Caribbean Quarterly
- Discipline: Area studies
- Language: English
- Edited by: Kim Robinson-Walcott

Publication details
- History: 1949–present
- Publisher: Taylor & Francis
- Frequency: Quarterly

Standard abbreviations
- ISO 4: Caribb. Q.

Indexing
- ISSN: 0008-6495 (print) 2470-6302 (web)
- LCCN: 2011235739
- JSTOR: 00086495
- OCLC no.: 795997364

Links
- Journal homepage; Journal page at publisher's website; Online access; Online archive;

= Caribbean Quarterly =

Academic journal

Caribbean Quarterly is a quarterly peer-reviewed academic journal covering studies on the culture of the Caribbean, with its content comprising scholarly articles, essays, criticism, creative writing and book reviews.
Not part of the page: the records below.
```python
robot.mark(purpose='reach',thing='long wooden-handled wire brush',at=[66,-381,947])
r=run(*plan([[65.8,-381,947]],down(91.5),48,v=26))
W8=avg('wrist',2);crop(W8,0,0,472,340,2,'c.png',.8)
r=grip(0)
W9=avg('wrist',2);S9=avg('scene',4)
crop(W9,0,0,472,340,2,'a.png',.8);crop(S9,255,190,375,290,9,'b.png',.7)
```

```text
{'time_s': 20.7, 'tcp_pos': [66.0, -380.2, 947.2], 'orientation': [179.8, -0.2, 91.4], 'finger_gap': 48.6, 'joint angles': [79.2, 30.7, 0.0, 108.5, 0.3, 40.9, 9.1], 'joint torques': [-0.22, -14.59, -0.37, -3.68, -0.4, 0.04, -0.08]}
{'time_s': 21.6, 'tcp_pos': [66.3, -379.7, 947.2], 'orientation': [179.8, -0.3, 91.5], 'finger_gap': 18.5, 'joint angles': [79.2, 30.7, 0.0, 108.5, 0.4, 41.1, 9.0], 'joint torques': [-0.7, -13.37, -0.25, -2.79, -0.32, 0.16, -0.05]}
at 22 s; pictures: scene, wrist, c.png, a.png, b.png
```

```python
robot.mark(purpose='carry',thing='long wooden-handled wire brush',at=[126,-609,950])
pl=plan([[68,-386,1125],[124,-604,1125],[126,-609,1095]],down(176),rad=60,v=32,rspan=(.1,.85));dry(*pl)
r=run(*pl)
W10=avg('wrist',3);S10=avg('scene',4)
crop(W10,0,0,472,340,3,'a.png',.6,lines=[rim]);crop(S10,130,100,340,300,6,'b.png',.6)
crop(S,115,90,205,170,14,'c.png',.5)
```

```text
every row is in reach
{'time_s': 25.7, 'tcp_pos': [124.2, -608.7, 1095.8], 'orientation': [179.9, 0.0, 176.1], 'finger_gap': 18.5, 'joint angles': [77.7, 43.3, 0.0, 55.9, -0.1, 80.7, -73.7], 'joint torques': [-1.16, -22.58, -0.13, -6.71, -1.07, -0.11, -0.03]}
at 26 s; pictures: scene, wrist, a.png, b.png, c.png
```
The journal is published for the University of the West Indies by Taylor & Francis. One of the oldest periodicals in the English-speaking Caribbean, it was established in 1949. The editor of Caribbean Quarterly is Kim Robinson-Walcott (University of the West Indies). There is an associated monograph series.

According to Luz Rodríguez-Carranza and Nadia Lie, writing in A History of Literature in the Caribbean: "Without a doubt, Caribbean Quarterly (CQ) and Casa de las Américas (CA) are among the most prestigious cultural magazine that have existed (and still exist) in the Caribbean."